Por Dr. Adrián Báez
Estimados lectores. Se cumplen 152 años de lo que al decir de Carlos Real de Azúa, se dio a conocer como “El día de los cuchillos largos”.
En una calurosa tarde del 19 de febrero de 1868, Montevideo se vio sacudida por dos acontecimientos –que si bien eran en silencio esperados-, nadie creía posible que fuera a suceder en realidad: los brutales asesinatos de los máximos exponentes de la política de ese tiempo, Bernardo Prudencio Berro y Venancio Flores.
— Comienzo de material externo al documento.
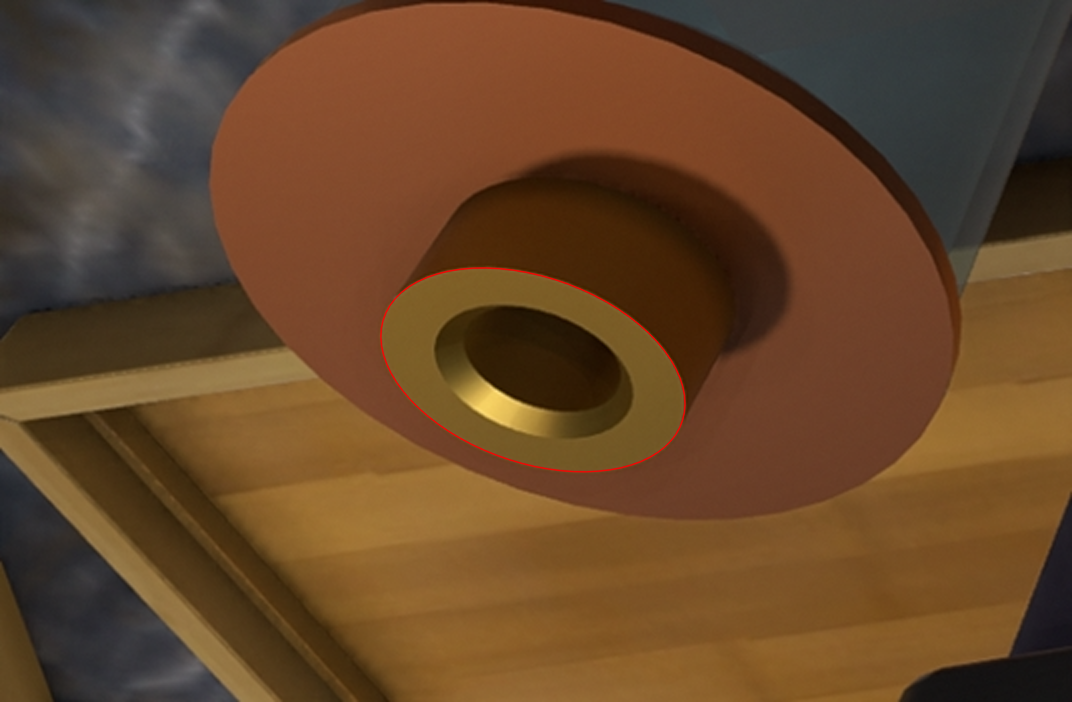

El tórrido verano de 1868, entró azotando a la capital del país con una terrible epidemia de fiebre amarilla, que mató a más de 2.000 personas; y con la noticia de que Venancio Flores abandonaría el poder el 15 de febrero, ante la negativa de varios de sus adherentes, entre ellos dos de sus hijos, quienes, luego de levantarse contra su propio padre para que éste permaneciera al frente del gobierno, les valió el destierro.
Antes de bajar al llano, Flores dio garantías a Berro –quien ya era identificado como el promotor de una conspiración para volver al poder-, de que nadie atentaría contra su persona. “Curiosa relación la de estos dos hombres”, dice Maiztegui Casas, “ferozmente enfrentados, que se mostraron siempre un respeto personal muy parecido al afecto”.
El día 19 a las dos de la tarde, Berro inició su aventura revolucionaria. El plan preveía un ataque simultáneo a seis objetivos: el Fuerte (Casa de Gobierno); el Cuartel de Dragones; la Fortaleza de San José y comisarías importantes (Manga, Carrasco); mientras tanto, los caudillos Timoteo Aparicio y Baztarrica esperaban a las puertas de Montevideo para entrar en acción.
Al sonar la segunda campanada de la Catedral estalló la revuelta. A poco de comenzar, el intento se vio hundido en el naufragio.
De inmediato se comunicó los acontecimientos a Flores (quien ya no detentaba el poder, estando éste a cargo de Pedro Varela).
Cuando el expresidente Berro vio que lo planeado no resultó de la forma estipulada, y que quienes se acercaban no eran sus aliados sino tropas enemigas, salió a pie, armado con una pistola y una pequeña lanza, rumbo al puerto, con miras de refugiarse en un barco extranjero.
Al fallar el contacto que debía trasladarlo hasta allí, enfiló por calle Cámaras (hoy Juan Carlos Gómez) hacia el norte y procuró amparo en casa de un pariente, pero la puerta permaneció cerrada.
Dejó sus armas, probablemente, allí, y continuó su marcha hasta calle Buenos Aires. Tomó por Reconquista y, al cruzar una esquina, vio que el comisario Leonardo Mayobre y un policía aguardaban a alguien. Se tocó el sombrero en señal de saludo y continuó; los aludidos respondieron brevemente; no lo habían reconocido. Un poco más adelante se cruzó con Carrillo, un fabricante de cigarros de filiación colorada, y lo ignoró, temiendo lo peor. En efecto, Carrillo que bien lo conocía, apresuró el paso y vio que el comandante Manuel Lasota corría por la acera de enfrente; aquél cruzó la calle y le dijo: “Berro acaba de dar vuelta la esquina “. Lasota corrió hacia Mayobre y le comunicó: “Ese que pasó es Berro”. Siguió una carrera, una poderosa voz de alto, y el fugitivo, sin huida posible, se entregó. Eran las cinco y media de la tarde.
Mientras tanto, Venancio Flores, al corriente de la sublevación, preparó su carruaje y salió de su casa hacia el Cabildo. Con él viajaban su secretario personal, Amadeo Errecart, y dos empresarios que circunstancialmente estaban con él, Antonio Márquez y Alberto Flangini. Entraron desde Florida con dirección a Rincón, sólo para caer en una trampa mortal. En el cruce de Ciudadela y Rincón se había volcado una carreta y el paso estaba interrumpido; cuando el carruaje se detuvo, un grupo de enmascarados comenzó a disparar a mansalva contra sus ocupantes y mató al conductor. Los viajeros abandonaron a toda prisa el vehículo y huyeron, pero Flores, aturdido por un golpe, no pudo salir y fue acribillado a balazos a través de la ventanilla. En un último esfuerzo logró bajarse, ya malherido, intentando una fuga imposible; cayó de rodillas sobre la acera y fue ultimado a puñaladas. En ese preciso momento, pasaba casualmente por el lugar el padre Soubervielle, quien le dio la extremaunción.